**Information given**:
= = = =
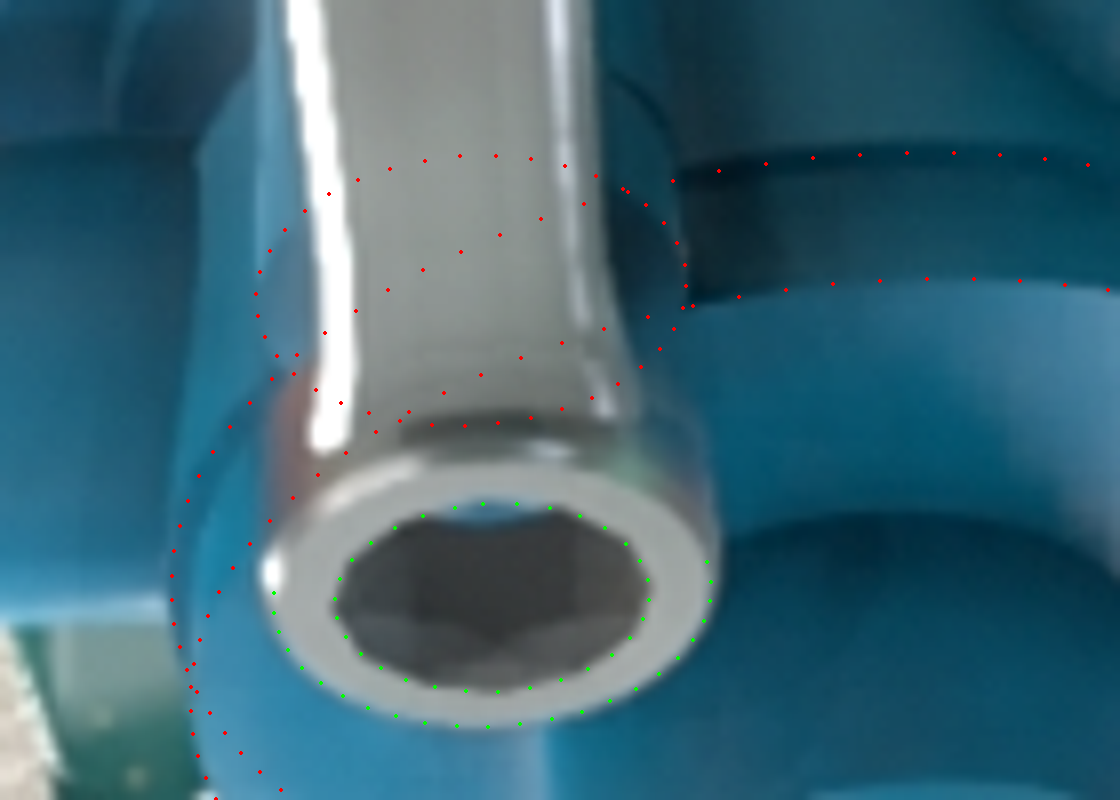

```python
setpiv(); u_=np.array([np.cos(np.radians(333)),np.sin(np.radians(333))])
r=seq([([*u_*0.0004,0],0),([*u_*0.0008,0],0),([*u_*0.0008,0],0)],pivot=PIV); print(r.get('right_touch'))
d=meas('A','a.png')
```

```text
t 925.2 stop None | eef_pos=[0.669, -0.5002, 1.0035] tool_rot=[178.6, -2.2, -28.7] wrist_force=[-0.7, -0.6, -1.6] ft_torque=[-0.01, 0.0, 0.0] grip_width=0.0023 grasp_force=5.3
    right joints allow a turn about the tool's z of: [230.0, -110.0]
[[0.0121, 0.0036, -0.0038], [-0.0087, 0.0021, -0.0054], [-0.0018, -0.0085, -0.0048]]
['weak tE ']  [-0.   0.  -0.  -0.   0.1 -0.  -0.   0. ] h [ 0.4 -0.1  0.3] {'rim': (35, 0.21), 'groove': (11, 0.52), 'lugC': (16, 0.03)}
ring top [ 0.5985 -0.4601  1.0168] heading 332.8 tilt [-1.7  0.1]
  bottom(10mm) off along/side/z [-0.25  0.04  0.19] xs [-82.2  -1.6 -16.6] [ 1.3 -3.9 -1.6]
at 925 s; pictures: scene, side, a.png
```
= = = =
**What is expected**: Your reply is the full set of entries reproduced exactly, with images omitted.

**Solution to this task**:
```python
setpiv(); u_=np.array([np.cos(np.radians(333)),np.sin(np.radians(333))])
r=seq([([*u_*0.0004,0],0),([*u_*0.0008,0],0),([*u_*0.0008,0],0)],pivot=PIV); print(r.get('right_touch'))
d=meas('A','a.png')
```

```text
t 925.2 stop None | eef_pos=[0.669, -0.5002, 1.0035] tool_rot=[178.6, -2.2, -28.7] wrist_force=[-0.7, -0.6, -1.6] ft_torque=[-0.01, 0.0, 0.0] grip_width=0.0023 grasp_force=5.3
    right joints allow a turn about the tool's z of: [230.0, -110.0]
[[0.0121, 0.0036, -0.0038], [-0.0087, 0.0021, -0.0054], [-0.0018, -0.0085, -0.0048]]
['weak tE ']  [-0.   0.  -0.  -0.   0.1 -0.  -0.   0. ] h [ 0.4 -0.1  0.3] {'rim': (35, 0.21), 'groove': (11, 0.52), 'lugC': (16, 0.03)}
ring top [ 0.5985 -0.4601  1.0168] heading 332.8 tilt [-1.7  0.1]
  bottom(10mm) off along/side/z [-0.25  0.04  0.19] xs [-82.2  -1.6 -16.6] [ 1.3 -3.9 -1.6]
at 925 s; pictures: scene, side, a.png
```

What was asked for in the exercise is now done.